While a case is being built against the targets of an investigation, these cooperators are often a hot commodity. Depending on their role in the offense and their ability to connect the dots leading to more senior executives or more central participants in financial frauds, such witnesses frequently are the key to making or breaking a case. At trial, these witnesses are often the stars of the show. Accordingly, cooperators loom large in both the hearts and minds of line prosecutors.
Unfortunately, however, these sentiments are often fleeting. Even where the cooperator’s testimony results in a conviction, the prosecutors who brought and made the case may well have moved on to other positions (or even private practice) by the time of sentencing. Prosecutors change, as (albeit less frequently) do judges. And where the case does not result in a conviction — or where intervening legal rulings or the outcome of other cases cast doubt on the merits of the Government’s case — the ardor that greeted a cooperator’s initial assistance can be dampened considerably.
Like the Pharaoh who knew not Joseph, the replacement prosecutors who in turn find themselves tasked with a case that they did not bring — and in which they are not personally invested — will rarely know the case or the cooperator’s contributions in the same ways that their predecessors did. Nor will they have the benefit of the interpersonal relationships that often develop between prosecutors and their cooperators. For defense counsel, this disconnect can be vexing. A prosecutor who does not have an attachment to a case is frequently of less assistance at sentencing, where a more personalized acknowledgment of the cooperator’s contributions by the government can have a real impact. Particularly in a federal case, where the nature and extent of a cooperator’s “substantial assistance” in the prosecution of another is often a sine qua non of sentencing, what the prosecutor says — and how he or she says it — matters.
Moreover, for those cases in which either the outcome of trial or intervening legal rulings by other courts raise questions about the merits of the original prosecution, it can often be difficult to get the special attention that is often required in the interests of justice. Prosecutors like to move forward, not backward. With the passage of time comes a reluctance to revisit things that have already passed.

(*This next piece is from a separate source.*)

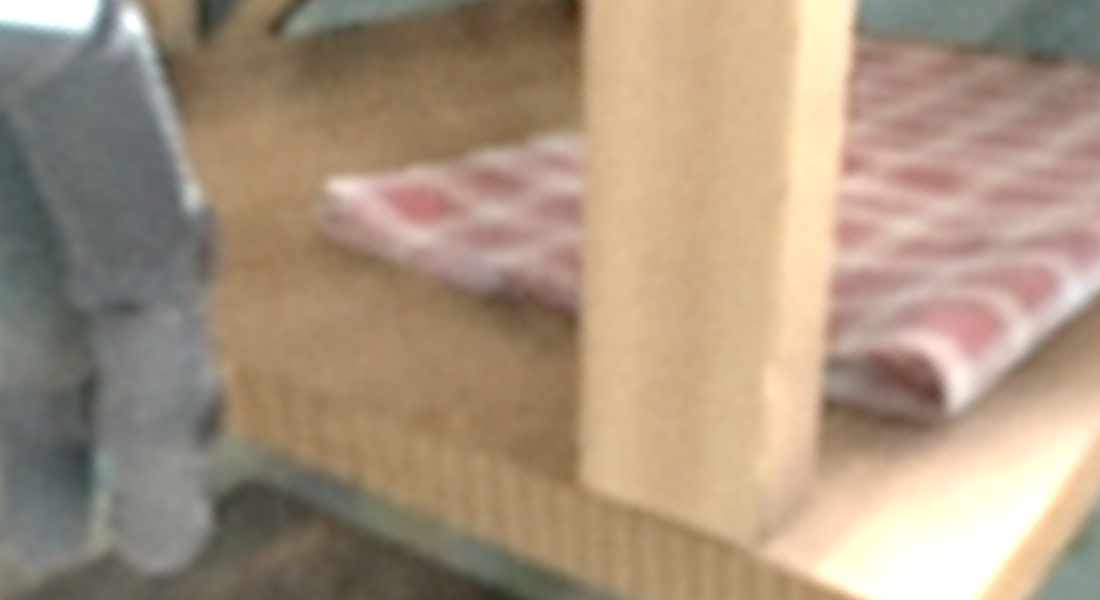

Ironically, the one area where the passage of time can help cooperating witnesses has gone unrecognized by most reported authorities. At sentencing, it is common for defense counsel and judges alike to invoke the passage of time and intervening efforts by the cooperating witness to acknowledge his or her wrongdoing as factors in favor of a reduced sentence. Indeed, in the well-publicized Cendant case the fact that one cooperator had been living under the burden of an anticipated sentence for nine years was a key factor in the court’s decision to give the cooperator a probationary term with home confinement. However, while this is a familiar — and reasonable — consideration in practice, it is not one that has occasioned any formal recognition outside of a few reported rulings. Why this is so remains unclear, but it may be yet another example of judicial common sense outpacing the evolution of the Sentencing Guidelines.